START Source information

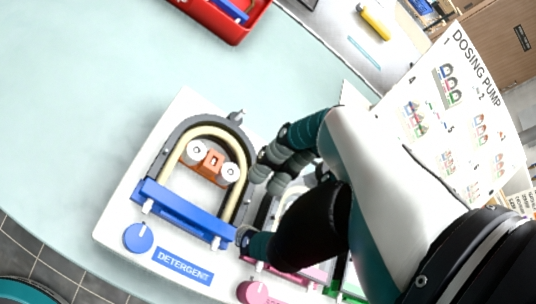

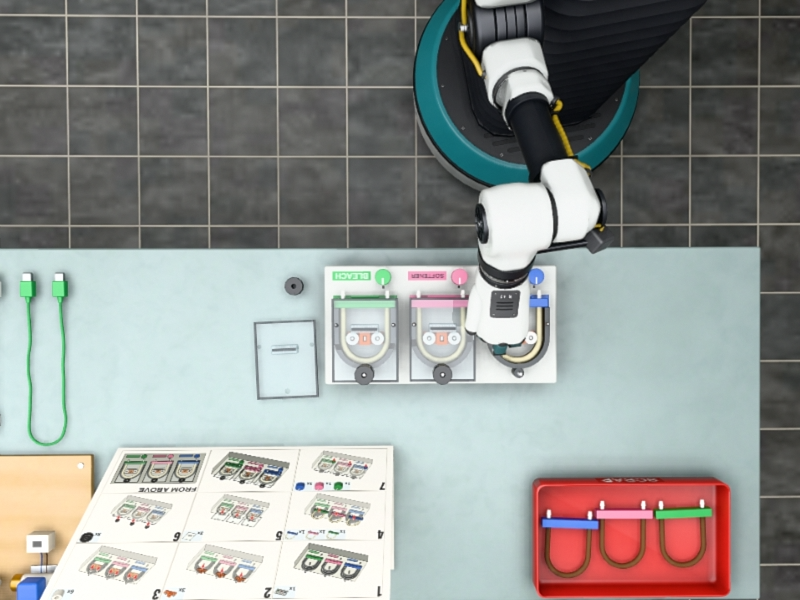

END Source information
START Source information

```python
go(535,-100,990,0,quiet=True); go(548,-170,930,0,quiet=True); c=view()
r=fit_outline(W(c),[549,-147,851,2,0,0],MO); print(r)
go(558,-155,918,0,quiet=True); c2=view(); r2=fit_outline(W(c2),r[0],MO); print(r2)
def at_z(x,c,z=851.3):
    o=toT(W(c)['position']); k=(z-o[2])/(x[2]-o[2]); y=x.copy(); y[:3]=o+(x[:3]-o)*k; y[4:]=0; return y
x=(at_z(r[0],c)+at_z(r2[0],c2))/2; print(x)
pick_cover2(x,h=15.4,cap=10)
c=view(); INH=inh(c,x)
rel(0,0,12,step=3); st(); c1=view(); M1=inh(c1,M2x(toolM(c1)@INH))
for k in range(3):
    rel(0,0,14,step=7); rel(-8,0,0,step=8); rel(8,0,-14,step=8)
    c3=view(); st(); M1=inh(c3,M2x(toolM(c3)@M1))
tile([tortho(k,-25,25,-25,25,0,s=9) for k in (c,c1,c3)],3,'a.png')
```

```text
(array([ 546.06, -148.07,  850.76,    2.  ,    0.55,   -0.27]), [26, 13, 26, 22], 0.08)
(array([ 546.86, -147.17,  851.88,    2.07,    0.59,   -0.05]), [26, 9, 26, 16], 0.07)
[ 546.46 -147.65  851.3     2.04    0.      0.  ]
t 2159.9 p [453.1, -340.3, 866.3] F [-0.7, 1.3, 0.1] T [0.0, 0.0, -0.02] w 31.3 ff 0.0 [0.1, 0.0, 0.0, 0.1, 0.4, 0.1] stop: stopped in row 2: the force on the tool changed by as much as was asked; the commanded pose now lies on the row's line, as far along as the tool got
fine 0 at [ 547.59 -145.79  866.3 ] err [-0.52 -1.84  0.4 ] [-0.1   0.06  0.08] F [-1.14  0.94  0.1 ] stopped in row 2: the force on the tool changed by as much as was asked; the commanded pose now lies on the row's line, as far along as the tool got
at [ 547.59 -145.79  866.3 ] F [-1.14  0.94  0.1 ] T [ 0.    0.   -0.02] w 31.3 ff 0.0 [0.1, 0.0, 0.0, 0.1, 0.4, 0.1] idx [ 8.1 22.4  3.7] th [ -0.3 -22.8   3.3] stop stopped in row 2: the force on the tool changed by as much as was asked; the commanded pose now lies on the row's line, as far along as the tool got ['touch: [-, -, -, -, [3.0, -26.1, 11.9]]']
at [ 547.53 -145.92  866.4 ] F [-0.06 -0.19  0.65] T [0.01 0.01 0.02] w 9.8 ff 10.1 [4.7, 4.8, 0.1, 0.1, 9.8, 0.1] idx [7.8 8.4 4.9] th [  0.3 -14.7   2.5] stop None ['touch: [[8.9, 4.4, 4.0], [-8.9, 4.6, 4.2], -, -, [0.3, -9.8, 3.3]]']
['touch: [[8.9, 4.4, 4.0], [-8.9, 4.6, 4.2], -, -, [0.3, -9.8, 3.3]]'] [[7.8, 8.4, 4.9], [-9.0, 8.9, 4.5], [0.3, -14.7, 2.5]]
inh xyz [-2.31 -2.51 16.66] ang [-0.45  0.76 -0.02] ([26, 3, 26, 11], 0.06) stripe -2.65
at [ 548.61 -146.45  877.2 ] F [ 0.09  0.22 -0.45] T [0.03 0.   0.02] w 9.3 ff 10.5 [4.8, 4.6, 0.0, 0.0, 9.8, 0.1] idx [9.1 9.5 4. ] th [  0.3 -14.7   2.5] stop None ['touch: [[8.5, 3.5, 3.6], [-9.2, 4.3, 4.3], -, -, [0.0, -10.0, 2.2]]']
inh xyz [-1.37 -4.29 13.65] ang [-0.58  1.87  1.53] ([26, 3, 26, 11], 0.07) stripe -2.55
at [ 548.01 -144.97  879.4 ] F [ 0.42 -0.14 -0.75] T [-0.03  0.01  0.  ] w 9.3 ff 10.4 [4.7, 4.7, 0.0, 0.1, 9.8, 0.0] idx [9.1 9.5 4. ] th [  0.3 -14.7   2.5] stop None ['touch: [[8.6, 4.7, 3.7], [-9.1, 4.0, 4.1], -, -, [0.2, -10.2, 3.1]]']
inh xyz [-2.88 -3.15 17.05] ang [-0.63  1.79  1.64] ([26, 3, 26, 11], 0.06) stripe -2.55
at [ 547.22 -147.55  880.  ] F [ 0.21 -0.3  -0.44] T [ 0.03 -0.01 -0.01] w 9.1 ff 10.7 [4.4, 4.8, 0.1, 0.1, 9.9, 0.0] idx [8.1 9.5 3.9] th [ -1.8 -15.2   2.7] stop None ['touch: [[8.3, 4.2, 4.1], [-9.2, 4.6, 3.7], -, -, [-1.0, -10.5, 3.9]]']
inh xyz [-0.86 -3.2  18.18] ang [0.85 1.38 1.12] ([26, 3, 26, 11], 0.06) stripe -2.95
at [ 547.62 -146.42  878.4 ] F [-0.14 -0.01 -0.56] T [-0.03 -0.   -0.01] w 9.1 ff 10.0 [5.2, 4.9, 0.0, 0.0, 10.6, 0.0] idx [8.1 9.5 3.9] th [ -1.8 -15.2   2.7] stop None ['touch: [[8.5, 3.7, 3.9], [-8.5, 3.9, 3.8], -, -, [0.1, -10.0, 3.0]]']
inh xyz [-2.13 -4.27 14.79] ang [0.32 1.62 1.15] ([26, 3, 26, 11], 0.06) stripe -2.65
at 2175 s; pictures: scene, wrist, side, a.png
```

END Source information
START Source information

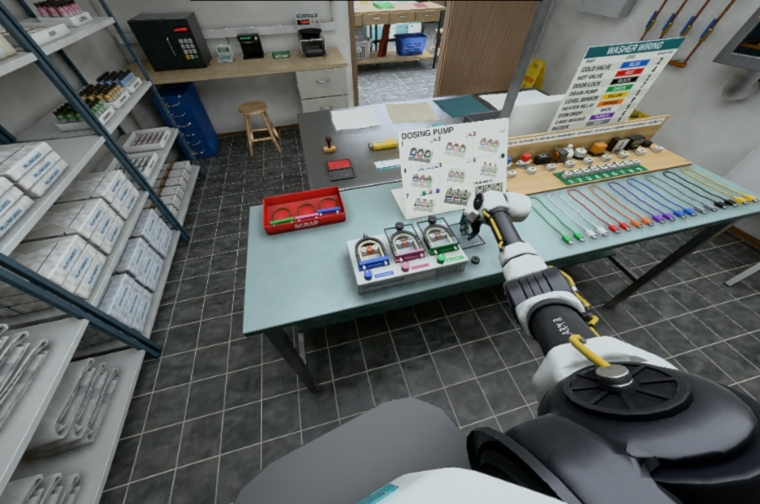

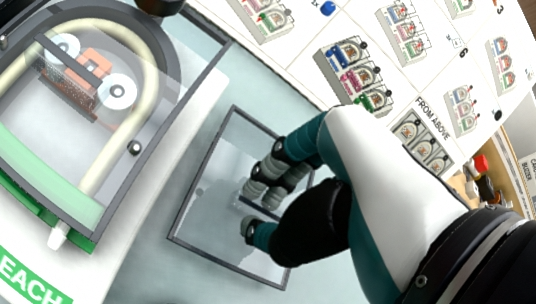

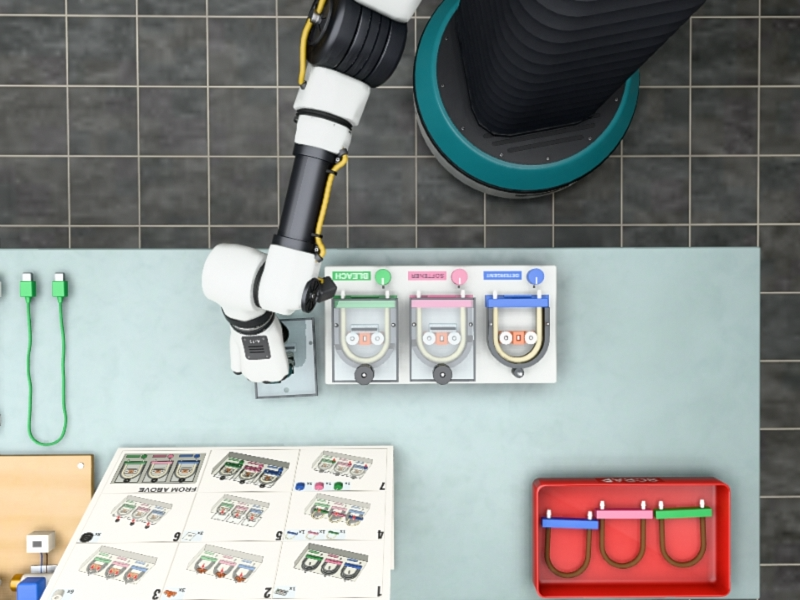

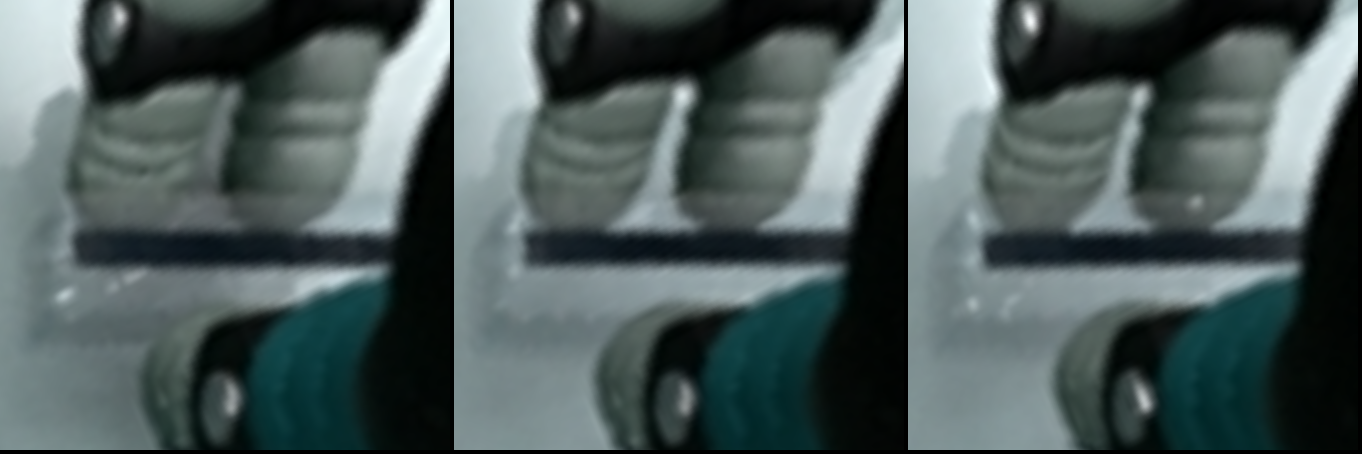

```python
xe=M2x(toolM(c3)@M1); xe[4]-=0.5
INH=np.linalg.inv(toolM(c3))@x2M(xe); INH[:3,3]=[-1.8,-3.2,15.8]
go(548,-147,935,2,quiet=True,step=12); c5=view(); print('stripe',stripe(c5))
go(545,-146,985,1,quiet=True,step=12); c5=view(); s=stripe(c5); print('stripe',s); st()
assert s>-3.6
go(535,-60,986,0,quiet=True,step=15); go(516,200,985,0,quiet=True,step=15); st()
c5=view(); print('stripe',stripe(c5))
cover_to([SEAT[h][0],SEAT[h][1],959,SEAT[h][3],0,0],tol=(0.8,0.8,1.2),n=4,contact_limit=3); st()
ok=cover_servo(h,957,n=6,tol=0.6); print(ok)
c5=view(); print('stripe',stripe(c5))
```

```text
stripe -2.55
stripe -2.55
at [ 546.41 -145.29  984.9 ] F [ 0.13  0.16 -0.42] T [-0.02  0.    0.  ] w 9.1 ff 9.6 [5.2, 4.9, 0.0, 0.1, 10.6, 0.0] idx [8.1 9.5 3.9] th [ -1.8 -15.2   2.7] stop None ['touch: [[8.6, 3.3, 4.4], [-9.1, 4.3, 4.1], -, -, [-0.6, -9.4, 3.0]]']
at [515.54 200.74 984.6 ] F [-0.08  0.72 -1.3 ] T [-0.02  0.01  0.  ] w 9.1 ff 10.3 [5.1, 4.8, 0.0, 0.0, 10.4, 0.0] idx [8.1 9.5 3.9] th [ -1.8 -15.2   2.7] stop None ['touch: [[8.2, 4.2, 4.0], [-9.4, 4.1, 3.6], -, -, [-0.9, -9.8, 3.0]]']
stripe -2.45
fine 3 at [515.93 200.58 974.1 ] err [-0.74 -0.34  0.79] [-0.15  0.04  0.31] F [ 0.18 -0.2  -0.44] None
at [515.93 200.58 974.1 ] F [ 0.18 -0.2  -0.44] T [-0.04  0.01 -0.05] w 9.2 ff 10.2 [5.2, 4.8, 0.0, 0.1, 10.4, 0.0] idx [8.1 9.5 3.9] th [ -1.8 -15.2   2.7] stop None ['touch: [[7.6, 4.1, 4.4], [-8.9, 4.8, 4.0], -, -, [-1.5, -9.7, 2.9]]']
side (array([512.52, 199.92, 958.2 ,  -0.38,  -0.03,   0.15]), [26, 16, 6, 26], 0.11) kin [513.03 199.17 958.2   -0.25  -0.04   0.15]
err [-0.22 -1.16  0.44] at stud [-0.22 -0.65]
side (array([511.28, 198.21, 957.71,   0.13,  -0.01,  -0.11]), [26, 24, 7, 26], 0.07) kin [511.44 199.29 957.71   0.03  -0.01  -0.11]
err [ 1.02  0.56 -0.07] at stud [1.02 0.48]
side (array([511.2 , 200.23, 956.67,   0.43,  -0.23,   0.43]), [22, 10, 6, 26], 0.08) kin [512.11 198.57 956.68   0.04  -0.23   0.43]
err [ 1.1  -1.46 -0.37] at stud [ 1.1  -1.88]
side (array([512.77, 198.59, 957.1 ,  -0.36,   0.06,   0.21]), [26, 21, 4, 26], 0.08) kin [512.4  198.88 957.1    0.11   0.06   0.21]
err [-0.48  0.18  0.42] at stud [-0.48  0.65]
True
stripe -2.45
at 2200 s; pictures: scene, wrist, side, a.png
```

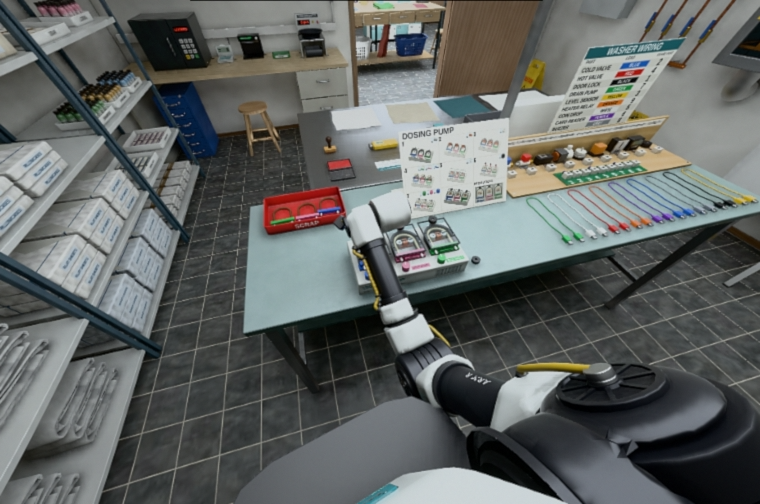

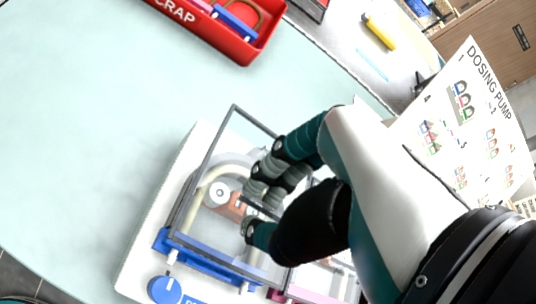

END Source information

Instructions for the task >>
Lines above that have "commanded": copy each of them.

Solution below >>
t 2159.9 p [453.1, -340.3, 866.3] F [-0.7, 1.3, 0.1] T [0.0, 0.0, -0.02] w 31.3 ff 0.0 [0.1, 0.0, 0.0, 0.1, 0.4, 0.1] stop: stopped in row 2: the force on the tool changed by as much as was asked; the commanded pose now lies on the row's line, as far along as the tool got
fine 0 at [ 547.59 -145.79  866.3 ] err [-0.52 -1.84  0.4 ] [-0.1   0.06  0.08] F [-1.14  0.94  0.1 ] stopped in row 2: the force on the tool changed by as much as was asked; the commanded pose now lies on the row's line, as far along as the tool got
at [ 547.59 -145.79  866.3 ] F [-1.14  0.94  0.1 ] T [ 0.    0.   -0.02] w 31.3 ff 0.0 [0.1, 0.0, 0.0, 0.1, 0.4, 0.1] idx [ 8.1 22.4  3.7] th [ -0.3 -22.8   3.3] stop stopped in row 2: the force on the tool changed by as much as was asked; the commanded pose now lies on the row's line, as far along as the tool got ['touch: [-, -, -, -, [3.0, -26.1, 11.9]]']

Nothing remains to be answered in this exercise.